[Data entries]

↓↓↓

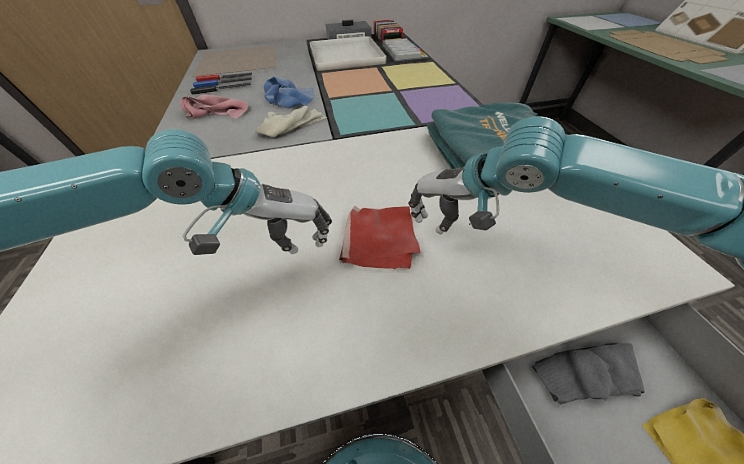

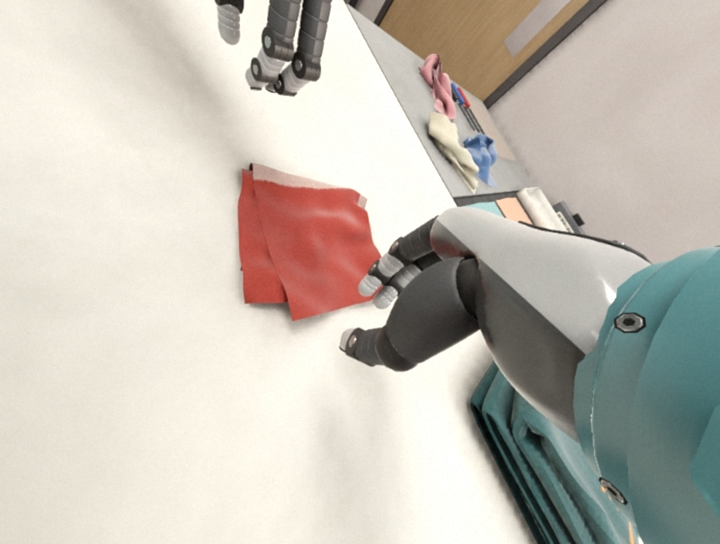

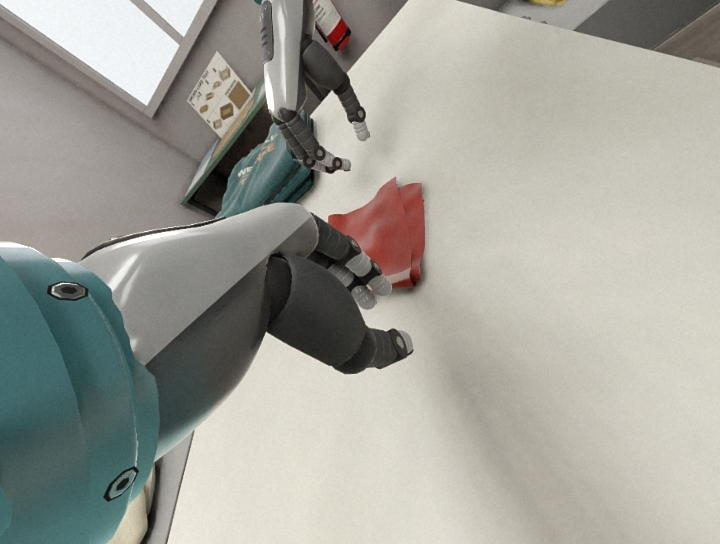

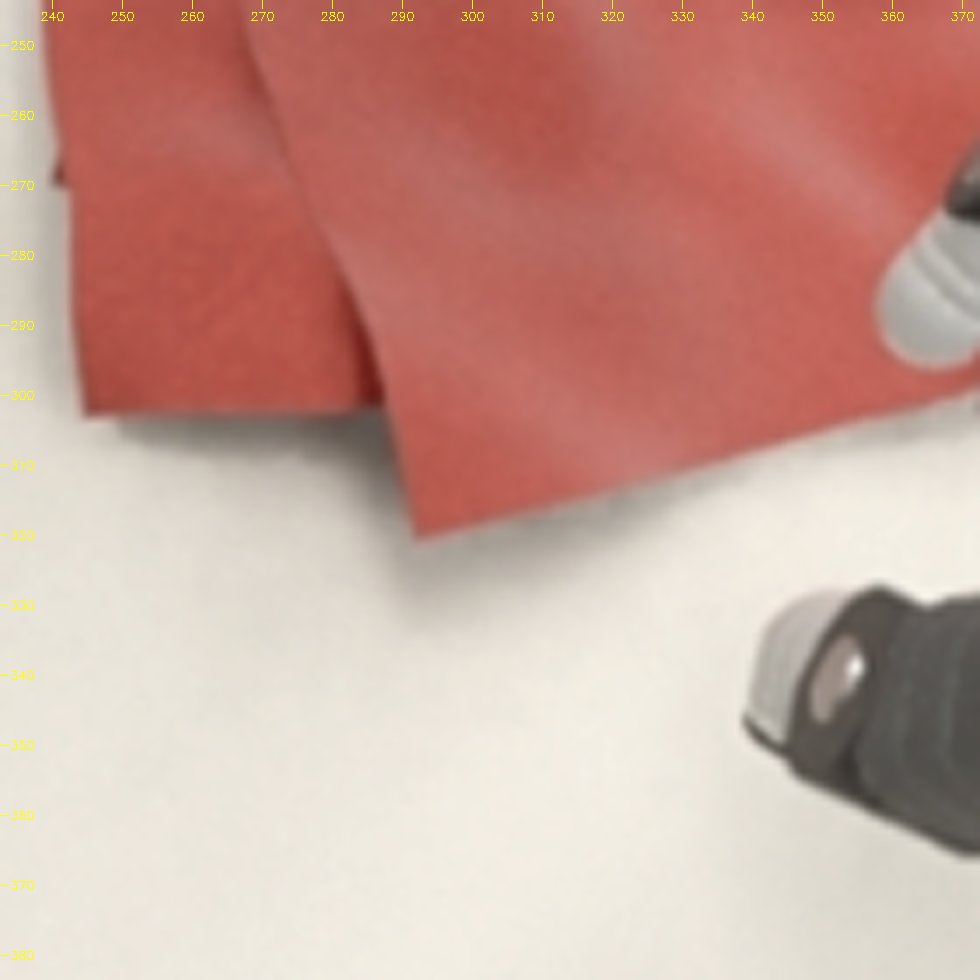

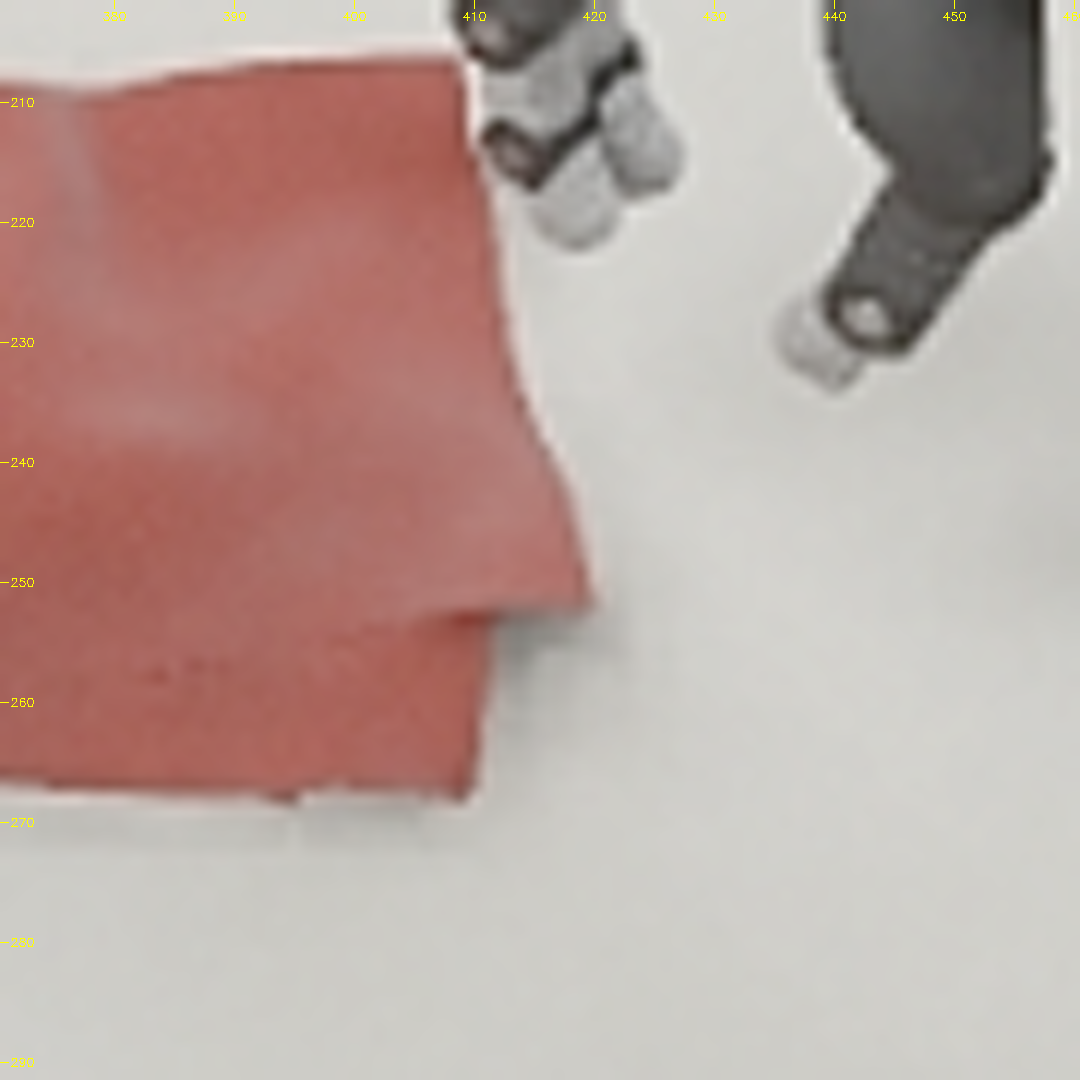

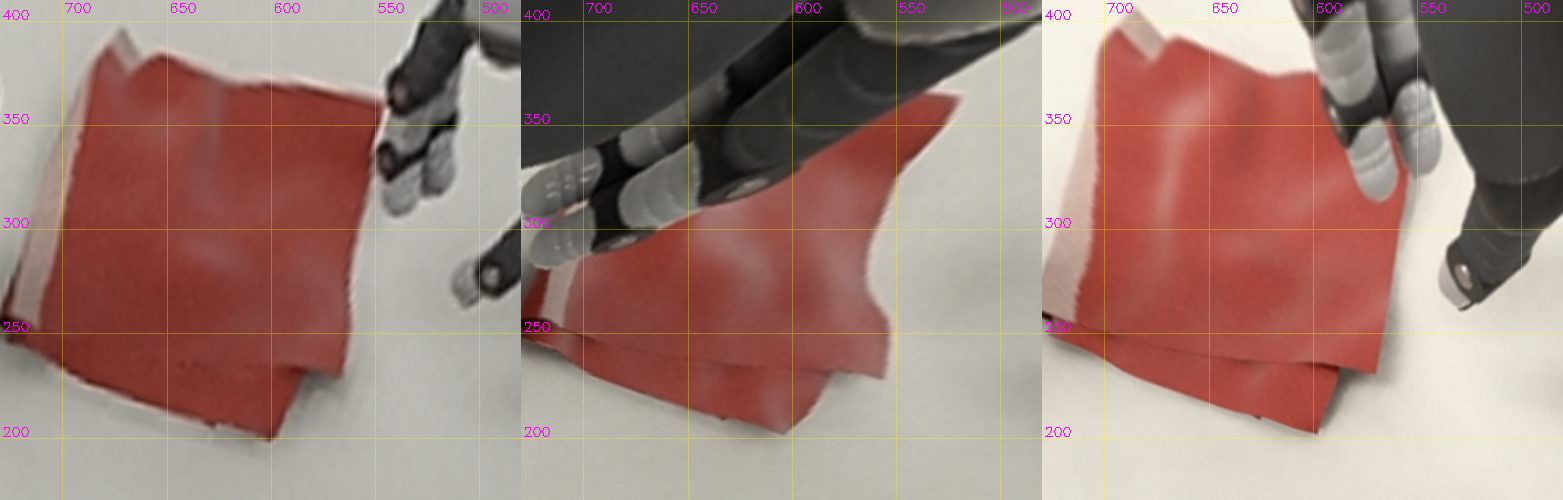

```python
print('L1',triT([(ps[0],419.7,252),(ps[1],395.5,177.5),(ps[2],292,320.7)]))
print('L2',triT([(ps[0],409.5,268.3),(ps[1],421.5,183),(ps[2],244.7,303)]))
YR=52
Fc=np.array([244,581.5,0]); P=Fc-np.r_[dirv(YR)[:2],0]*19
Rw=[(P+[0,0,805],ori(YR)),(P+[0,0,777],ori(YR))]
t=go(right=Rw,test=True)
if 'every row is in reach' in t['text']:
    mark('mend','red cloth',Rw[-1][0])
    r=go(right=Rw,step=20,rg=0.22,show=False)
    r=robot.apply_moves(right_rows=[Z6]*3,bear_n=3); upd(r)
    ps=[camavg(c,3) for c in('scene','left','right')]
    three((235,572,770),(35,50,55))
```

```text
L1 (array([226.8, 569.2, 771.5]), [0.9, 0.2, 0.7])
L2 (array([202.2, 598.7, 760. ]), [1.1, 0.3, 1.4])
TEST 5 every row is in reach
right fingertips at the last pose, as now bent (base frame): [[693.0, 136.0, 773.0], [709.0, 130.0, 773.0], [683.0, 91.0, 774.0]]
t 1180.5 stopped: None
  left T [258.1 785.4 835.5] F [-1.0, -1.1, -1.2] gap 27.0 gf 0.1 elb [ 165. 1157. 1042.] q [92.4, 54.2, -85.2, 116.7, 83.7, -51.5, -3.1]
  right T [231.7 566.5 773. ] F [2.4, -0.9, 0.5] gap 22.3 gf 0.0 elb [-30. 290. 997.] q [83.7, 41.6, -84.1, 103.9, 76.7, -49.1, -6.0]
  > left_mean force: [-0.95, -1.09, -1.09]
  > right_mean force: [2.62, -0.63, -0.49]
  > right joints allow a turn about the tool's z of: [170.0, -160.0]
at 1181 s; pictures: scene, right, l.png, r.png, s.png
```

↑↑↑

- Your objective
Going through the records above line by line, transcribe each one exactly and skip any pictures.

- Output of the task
```python
print('L1',triT([(ps[0],419.7,252),(ps[1],395.5,177.5),(ps[2],292,320.7)]))
print('L2',triT([(ps[0],409.5,268.3),(ps[1],421.5,183),(ps[2],244.7,303)]))
YR=52
Fc=np.array([244,581.5,0]); P=Fc-np.r_[dirv(YR)[:2],0]*19
Rw=[(P+[0,0,805],ori(YR)),(P+[0,0,777],ori(YR))]
t=go(right=Rw,test=True)
if 'every row is in reach' in t['text']:
    mark('mend','red cloth',Rw[-1][0])
    r=go(right=Rw,step=20,rg=0.22,show=False)
    r=robot.apply_moves(right_rows=[Z6]*3,bear_n=3); upd(r)
    ps=[camavg(c,3) for c in('scene','left','right')]
    three((235,572,770),(35,50,55))
```

```text
L1 (array([226.8, 569.2, 771.5]), [0.9, 0.2, 0.7])
L2 (array([202.2, 598.7, 760. ]), [1.1, 0.3, 1.4])
TEST 5 every row is in reach
right fingertips at the last pose, as now bent (base frame): [[693.0, 136.0, 773.0], [709.0, 130.0, 773.0], [683.0, 91.0, 774.0]]
t 1180.5 stopped: None
  left T [258.1 785.4 835.5] F [-1.0, -1.1, -1.2] gap 27.0 gf 0.1 elb [ 165. 1157. 1042.] q [92.4, 54.2, -85.2, 116.7, 83.7, -51.5, -3.1]
  right T [231.7 566.5 773. ] F [2.4, -0.9, 0.5] gap 22.3 gf 0.0 elb [-30. 290. 997.] q [83.7, 41.6, -84.1, 103.9, 76.7, -49.1, -6.0]
  > left_mean force: [-0.95, -1.09, -1.09]
  > right_mean force: [2.62, -0.63, -0.49]
  > right joints allow a turn about the tool's z of: [170.0, -160.0]
at 1181 s; pictures: scene, right, l.png, r.png, s.png
```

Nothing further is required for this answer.